Consumers, food companies, retailers and restaurants need to decide whether to fight back or find alternatives to one of the world's most common artificial sweeteners, as a leading global health body prepares to declare it a possible carcinogen. On Thursday, Reuters reported that aspartame, used in products from Coca-Cola diet sodas to Mars' Extra chewing gums, will be listed in July as "possibly carcinogenic to humans" for the first time by the International Agency for Research on Cancer (IARC), the World Health Organization's (WHO) cancer research arm. The IARC ruling does not take into account how much of a product a person can safely consume. This advice for individuals comes from a separate WHO expert committee on food additives, known as JECFA (the Joint WHO and Food and Agriculture Organization's Expert Committee on Food Additives), alongside determinations from national regulators.
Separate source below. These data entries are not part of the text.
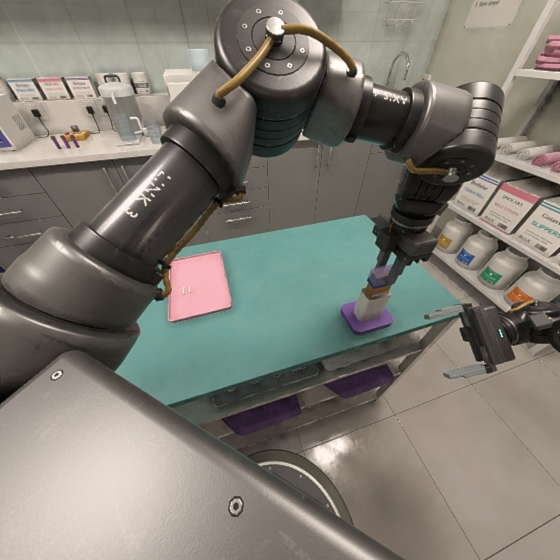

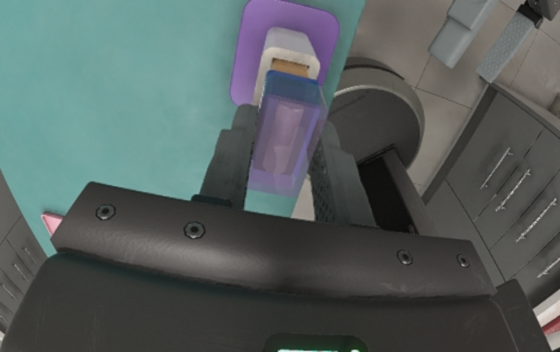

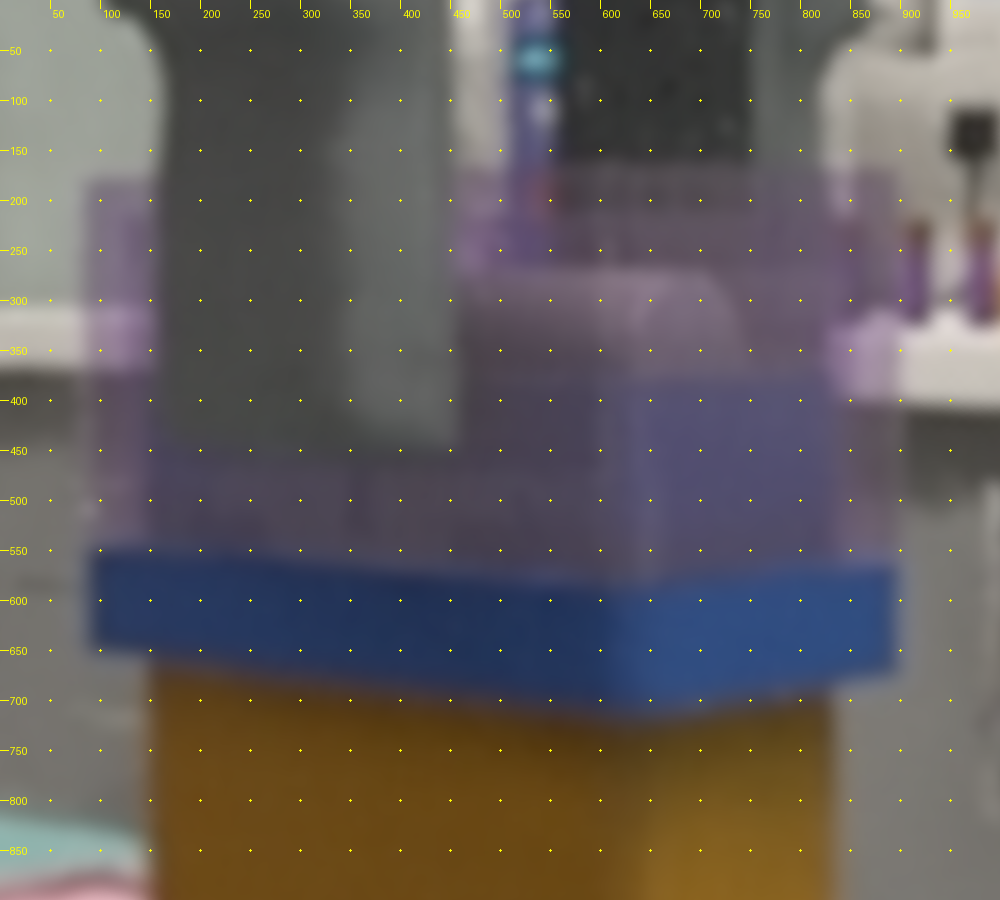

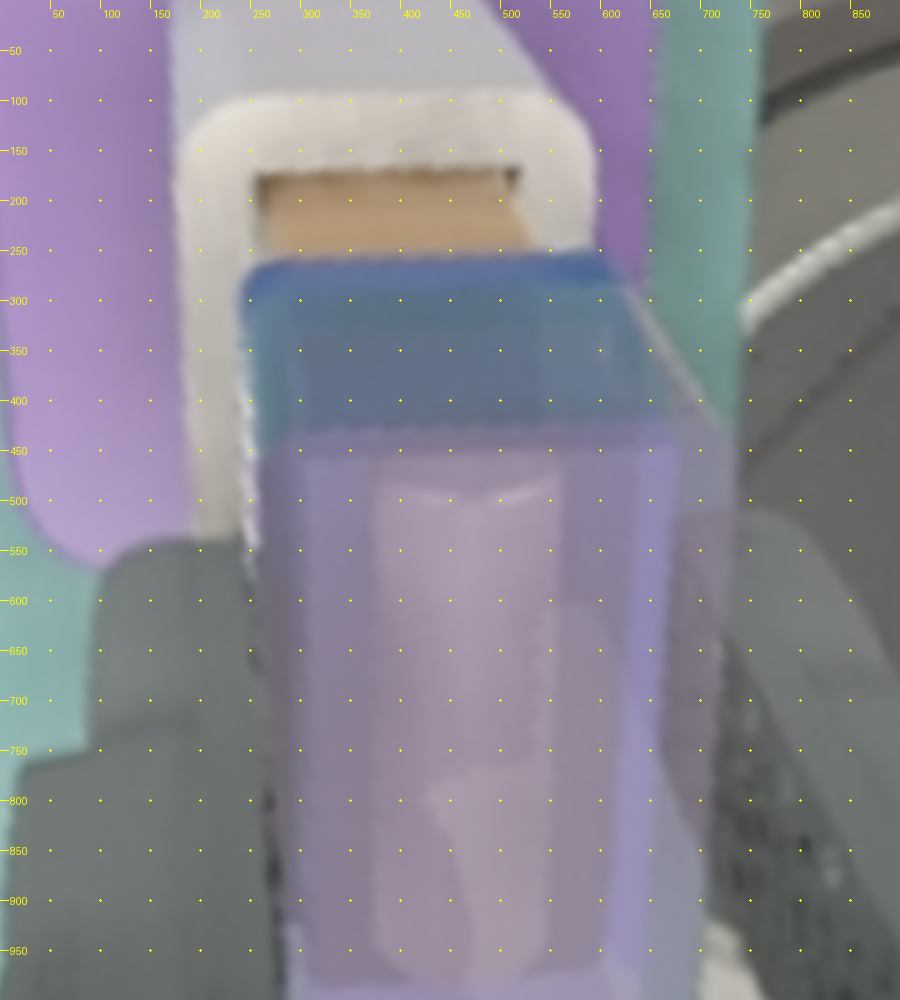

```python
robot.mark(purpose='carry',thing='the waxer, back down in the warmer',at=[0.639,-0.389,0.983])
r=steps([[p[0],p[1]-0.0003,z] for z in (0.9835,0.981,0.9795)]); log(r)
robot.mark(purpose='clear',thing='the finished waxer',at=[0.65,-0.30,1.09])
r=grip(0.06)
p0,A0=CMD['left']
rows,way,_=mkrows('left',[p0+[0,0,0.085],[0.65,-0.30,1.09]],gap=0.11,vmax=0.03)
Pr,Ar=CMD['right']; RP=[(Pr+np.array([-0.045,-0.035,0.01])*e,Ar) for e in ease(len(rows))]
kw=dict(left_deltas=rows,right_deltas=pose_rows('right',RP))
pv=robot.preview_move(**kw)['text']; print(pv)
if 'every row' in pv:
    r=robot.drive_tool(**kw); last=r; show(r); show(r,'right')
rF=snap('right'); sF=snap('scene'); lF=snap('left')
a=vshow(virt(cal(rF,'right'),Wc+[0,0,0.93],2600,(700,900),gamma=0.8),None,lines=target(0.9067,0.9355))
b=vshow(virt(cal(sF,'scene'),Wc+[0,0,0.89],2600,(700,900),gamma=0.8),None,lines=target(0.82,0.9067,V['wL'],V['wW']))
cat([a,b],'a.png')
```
Several consumer industry trade bodies - whose members use aspartame - on Thursday rejected the IARC’s assessment. “The headlines could have a negative impact on sales volumes of lower-calorie sodas, which is really a function of how much attention the story garners," Garrett Nelson, senior equity analyst at CFRA Research, said.
Shoppers can find aspartame in Weight Watchers yoghurts, some Snapple drinks and Conagra’s Mrs. Butterworth’s syrups. "We think this report is likely to cause beverage companies and trade groups both to challenge the findings and swap to substitute sweeteners in their recipes such as stevia,” Nelson said.
He added companies have likely started testing recipes to ensure that the taste of their products remains consistent. To be sure, analysts said consumer companies might not immediately rush into reformulating, waiting instead for food and drug agencies around the world to take a stance on IARC’s assessment.
Another issue is how quickly other types of sweeteners could be produced in sufficient volume to provide substitutes as aspartame, a mainstay ingredient of packaged foods for decades, is one of the world's most widely-used sweeteners.